Ratio analysis is a financial analysis tool used to evaluate a company’s financial performance. Ratios are calculated by dividing one financial statement item by another. Financial ratio analysis can be used to assess a company’s liquidity, solvency, profitability, and efficiency.

This is the most popular and powerful tool which can be used to analyse several performance-related indicators such as sales, profitability, return on investment, share price etc.

Cost-volume-profits analysis

CVP analysis helps executives to determine the level of sales needed to cover fixed and variable costs. By understanding the break-even point, managers can make informed decisions regarding pricing, cost-cutting measures, and overall profitability. This technique is especially useful for small businesses and startups that are trying to establish themselves in a highly competitive market.

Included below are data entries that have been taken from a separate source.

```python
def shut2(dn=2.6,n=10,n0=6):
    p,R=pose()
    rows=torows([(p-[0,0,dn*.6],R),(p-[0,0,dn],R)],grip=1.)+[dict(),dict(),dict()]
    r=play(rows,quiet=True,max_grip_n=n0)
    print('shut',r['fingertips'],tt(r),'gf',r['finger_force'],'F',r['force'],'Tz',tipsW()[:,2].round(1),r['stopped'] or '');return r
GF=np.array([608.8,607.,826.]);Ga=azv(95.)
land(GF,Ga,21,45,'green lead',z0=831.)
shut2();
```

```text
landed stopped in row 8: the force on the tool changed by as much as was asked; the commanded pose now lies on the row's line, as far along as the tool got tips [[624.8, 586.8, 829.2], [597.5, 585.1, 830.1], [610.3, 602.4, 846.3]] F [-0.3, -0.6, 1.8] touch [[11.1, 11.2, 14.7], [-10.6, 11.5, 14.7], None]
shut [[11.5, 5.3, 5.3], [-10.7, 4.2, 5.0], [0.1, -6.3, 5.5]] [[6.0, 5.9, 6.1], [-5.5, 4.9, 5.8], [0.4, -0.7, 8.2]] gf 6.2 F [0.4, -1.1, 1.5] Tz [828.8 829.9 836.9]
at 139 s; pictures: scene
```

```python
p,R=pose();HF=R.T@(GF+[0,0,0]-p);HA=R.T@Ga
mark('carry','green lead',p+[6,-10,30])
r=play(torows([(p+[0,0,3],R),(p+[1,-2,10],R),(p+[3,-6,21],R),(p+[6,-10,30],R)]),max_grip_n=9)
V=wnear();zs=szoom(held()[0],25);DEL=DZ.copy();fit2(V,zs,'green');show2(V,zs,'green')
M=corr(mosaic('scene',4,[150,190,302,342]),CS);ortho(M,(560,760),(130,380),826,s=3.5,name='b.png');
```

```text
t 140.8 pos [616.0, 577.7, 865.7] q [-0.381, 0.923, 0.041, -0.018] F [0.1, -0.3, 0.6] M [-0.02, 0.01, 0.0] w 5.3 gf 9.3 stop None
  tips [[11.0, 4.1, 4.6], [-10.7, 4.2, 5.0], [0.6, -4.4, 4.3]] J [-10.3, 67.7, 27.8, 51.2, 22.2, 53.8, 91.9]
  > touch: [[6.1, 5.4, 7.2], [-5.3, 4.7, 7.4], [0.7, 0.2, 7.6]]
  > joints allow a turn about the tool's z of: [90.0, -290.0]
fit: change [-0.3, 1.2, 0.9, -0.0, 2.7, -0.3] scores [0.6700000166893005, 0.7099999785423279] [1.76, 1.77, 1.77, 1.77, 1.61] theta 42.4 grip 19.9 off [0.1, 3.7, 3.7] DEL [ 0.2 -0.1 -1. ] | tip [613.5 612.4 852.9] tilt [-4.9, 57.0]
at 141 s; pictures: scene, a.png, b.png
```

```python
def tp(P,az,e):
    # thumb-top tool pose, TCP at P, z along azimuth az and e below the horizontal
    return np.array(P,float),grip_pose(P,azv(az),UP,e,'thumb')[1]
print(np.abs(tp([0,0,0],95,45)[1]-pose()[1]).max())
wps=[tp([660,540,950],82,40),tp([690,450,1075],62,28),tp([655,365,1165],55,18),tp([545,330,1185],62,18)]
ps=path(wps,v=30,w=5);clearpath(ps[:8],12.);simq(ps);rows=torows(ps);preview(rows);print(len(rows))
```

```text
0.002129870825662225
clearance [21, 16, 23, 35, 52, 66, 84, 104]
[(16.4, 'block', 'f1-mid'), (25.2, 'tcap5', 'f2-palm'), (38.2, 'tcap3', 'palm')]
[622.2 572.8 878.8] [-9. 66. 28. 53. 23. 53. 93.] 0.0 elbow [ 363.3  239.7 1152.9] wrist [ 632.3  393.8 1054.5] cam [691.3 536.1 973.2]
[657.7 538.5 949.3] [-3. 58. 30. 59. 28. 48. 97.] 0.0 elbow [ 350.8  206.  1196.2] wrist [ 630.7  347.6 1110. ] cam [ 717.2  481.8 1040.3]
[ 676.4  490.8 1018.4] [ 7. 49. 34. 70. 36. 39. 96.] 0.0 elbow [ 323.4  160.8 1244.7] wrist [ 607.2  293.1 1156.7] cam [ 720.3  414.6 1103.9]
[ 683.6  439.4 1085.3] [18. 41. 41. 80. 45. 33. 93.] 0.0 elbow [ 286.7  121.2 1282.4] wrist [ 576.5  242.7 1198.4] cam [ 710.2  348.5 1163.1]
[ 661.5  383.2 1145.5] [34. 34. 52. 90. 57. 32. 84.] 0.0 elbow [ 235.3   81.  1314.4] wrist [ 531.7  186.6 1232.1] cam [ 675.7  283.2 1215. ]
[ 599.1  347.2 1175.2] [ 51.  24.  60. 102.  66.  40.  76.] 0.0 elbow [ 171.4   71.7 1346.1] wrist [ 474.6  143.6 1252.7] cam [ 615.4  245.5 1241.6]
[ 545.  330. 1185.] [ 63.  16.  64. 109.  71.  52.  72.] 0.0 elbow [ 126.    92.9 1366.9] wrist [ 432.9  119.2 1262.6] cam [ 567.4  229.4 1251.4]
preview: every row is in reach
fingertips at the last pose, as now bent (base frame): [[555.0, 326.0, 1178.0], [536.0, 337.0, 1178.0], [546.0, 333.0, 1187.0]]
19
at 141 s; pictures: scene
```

Profitability is conveyed to company decision-makers through the use of changes in selling prices, costs, and volume of sales (in the short term).

Conclusion

The best financial analysis technique to use will depend on your specific needs and goals. If you are looking for a quick overview of a company’s financial health, horizontal and vertical analysis may be a good place to start. If you are looking for more in-depth analysis, ratio analysis or DCF analysis may be more appropriate.

No matter which technique you choose, it is important to remember that financial analysis is not an exact science. There is always a degree of uncertainty involved, and you should never make investment decisions based solely on the results of a financial analysis.